The cerebral cortex critically relies on balanced production of neurons and glia during embryonic and early
postnatal development. Recently developed clonal lineage analysis has revealed the behavior of neural stem
cells (NSCs) giving rise to neurons in the cerebral cortex with unprecedented single-cell resolution. However,
the formation of glia by NSCs remains unclear and has yet to be systematically investigated using these new
technologies. Gliogenesis is critical for proper neuronal functions and when disrupted, it can result in various
neurological diseases. Reconstructing how glia are generated from individual NSCs and organized in the
cortex during development is essential to understand the structure-function relationships and how they can be
modulated by clone-specific factors. We have established a genetically-based single-cell lineage tracing
technique utilizing MADM (Mosaic Analysis with Double Markers) mice to label NSCs in the developing cortex
and begin to address this knowledge gap.

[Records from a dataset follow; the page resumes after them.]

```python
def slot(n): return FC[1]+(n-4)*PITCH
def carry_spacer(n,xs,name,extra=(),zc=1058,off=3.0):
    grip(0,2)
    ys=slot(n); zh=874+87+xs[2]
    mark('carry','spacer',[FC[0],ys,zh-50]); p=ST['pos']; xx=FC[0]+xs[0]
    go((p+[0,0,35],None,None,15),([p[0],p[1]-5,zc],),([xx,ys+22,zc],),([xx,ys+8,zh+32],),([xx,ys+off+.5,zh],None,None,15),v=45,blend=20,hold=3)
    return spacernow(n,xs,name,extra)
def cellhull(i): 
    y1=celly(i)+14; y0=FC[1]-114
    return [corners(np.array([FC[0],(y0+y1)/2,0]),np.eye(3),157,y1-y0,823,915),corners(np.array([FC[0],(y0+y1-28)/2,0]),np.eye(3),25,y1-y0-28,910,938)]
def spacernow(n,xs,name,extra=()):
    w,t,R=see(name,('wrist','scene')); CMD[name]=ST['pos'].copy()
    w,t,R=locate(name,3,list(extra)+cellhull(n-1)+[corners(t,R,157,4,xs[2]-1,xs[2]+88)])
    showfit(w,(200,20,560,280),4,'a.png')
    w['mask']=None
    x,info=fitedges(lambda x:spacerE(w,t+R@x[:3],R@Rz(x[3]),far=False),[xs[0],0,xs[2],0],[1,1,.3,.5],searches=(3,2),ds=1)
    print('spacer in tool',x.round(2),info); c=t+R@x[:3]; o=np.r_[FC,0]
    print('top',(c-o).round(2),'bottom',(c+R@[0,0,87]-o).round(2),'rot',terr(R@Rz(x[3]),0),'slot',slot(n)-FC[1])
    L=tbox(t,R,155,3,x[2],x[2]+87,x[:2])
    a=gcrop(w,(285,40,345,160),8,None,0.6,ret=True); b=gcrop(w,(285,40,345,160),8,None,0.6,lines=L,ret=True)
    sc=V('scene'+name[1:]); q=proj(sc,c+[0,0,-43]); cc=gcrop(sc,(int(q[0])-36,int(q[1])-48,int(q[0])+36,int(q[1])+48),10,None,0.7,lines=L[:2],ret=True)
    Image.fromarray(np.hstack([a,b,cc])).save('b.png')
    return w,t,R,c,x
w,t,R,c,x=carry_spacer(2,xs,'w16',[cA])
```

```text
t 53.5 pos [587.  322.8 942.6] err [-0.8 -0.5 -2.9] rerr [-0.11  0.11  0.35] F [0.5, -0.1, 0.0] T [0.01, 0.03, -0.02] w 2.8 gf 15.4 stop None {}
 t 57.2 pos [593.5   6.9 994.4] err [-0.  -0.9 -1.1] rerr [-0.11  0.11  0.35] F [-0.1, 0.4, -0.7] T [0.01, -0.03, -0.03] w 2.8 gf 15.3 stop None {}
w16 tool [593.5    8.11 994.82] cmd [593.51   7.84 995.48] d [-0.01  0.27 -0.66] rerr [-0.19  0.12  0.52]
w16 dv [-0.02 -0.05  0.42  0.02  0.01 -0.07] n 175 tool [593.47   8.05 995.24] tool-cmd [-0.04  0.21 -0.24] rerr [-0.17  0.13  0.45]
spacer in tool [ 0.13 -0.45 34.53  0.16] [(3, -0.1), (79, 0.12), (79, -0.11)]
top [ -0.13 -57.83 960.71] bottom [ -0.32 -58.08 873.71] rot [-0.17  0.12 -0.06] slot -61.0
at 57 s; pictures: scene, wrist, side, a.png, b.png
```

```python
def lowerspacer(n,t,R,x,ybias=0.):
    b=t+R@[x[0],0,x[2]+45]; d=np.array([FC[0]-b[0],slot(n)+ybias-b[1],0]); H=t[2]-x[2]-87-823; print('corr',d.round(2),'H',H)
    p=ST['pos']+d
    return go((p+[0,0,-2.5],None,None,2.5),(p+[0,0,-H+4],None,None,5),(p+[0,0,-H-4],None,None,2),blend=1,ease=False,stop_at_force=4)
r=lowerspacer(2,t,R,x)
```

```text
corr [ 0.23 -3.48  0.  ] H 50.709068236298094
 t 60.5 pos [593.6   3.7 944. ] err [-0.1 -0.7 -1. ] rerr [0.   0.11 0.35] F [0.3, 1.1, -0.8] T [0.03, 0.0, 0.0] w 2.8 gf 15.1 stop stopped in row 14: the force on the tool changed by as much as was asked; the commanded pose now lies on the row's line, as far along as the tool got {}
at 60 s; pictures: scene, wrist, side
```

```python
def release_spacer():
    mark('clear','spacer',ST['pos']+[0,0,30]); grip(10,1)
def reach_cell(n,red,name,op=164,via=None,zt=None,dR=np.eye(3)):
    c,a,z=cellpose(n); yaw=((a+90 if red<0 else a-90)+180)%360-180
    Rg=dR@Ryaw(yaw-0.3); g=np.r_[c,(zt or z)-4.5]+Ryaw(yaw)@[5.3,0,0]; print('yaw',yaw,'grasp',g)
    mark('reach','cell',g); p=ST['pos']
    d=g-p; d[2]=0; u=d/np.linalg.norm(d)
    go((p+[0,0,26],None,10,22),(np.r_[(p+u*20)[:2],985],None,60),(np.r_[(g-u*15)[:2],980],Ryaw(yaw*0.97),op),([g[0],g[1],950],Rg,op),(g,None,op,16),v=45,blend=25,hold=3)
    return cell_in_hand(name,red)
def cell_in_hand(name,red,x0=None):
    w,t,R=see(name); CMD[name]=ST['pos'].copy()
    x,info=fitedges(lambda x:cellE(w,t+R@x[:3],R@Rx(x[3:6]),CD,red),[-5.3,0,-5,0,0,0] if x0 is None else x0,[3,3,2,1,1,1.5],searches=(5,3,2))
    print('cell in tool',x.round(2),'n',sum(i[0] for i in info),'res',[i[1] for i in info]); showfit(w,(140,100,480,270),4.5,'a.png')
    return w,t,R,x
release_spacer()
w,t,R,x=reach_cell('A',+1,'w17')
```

Using this method we have found two distinct populations of glia that
occupy different territories of the cortex and its related structure the hippocampal formation. The goal of the
proposed research is to reconstruct, quantify, and mathematically model the behavior of individually labeled
NSCs in vivo. We will use the power of this labeling method to also screen for gene expression of glial clones
at single cell resolution, which all together will help us decipher the general principles organizing glial clones in
the cortex, and define how clonal siblings interact with each other. We will test the role of some of the identified
genes in generation of glial clones in the cortex, which will further help define the biological system underlying
principles of gliogenesis. Successful completion of our study will result in a comprehensive map of single NSCs
and their glial progeny in various cortical regions. Our approach will also establish a platform for detailed
quantitative and computational analysis of gliogenesis, glial diversity, and their potential for regenerative
approaches in the cortex.
Potential for Broader Impact
Our approaches to understand how important constituents of the brain, the glial cells, develop have wide
implications. Disruption of glial development is the root of a range of pathological conditions in the brain.
Therefore, understanding the basic principles and cellular mechanisms that control gliogenesis is critical to
appreciate not only how healthy development may be controlled by systematic production of glial cells, but also
how abnormalities in gliogenesis may lead to devastating neurodevelopmental disorders and brain tumors.

## Key facts

- **NIH application ID:** 10260078
- **Project number:** 1R56NS117019-01A1
- **Recipient organization:** NORTH CAROLINA STATE UNIVERSITY RALEIGH
- **Principal Investigator:** Hooman Troy Ghashghaei
- **Activity code:** R56 (R01, R21, SBIR, etc.)
- **Funding institute:** NIH
- **Fiscal year:** 2021
- **Award amount:** $532,000
- **Award type:** 1
- **Project period:** 2021-09-01 → 2024-08-31

## Primary source

NIH RePORTER: https://reporter.nih.gov/project-details/10260078

## Citation

> US National Institutes of Health, RePORTER application 10260078, Clonal analysis of gliogenesis in the cerebral cortex (1R56NS117019-01A1). Retrieved via AI Analytics 2026-05-29 from https://api.ai-analytics.org/grant/nih/10260078. Licensed CC0.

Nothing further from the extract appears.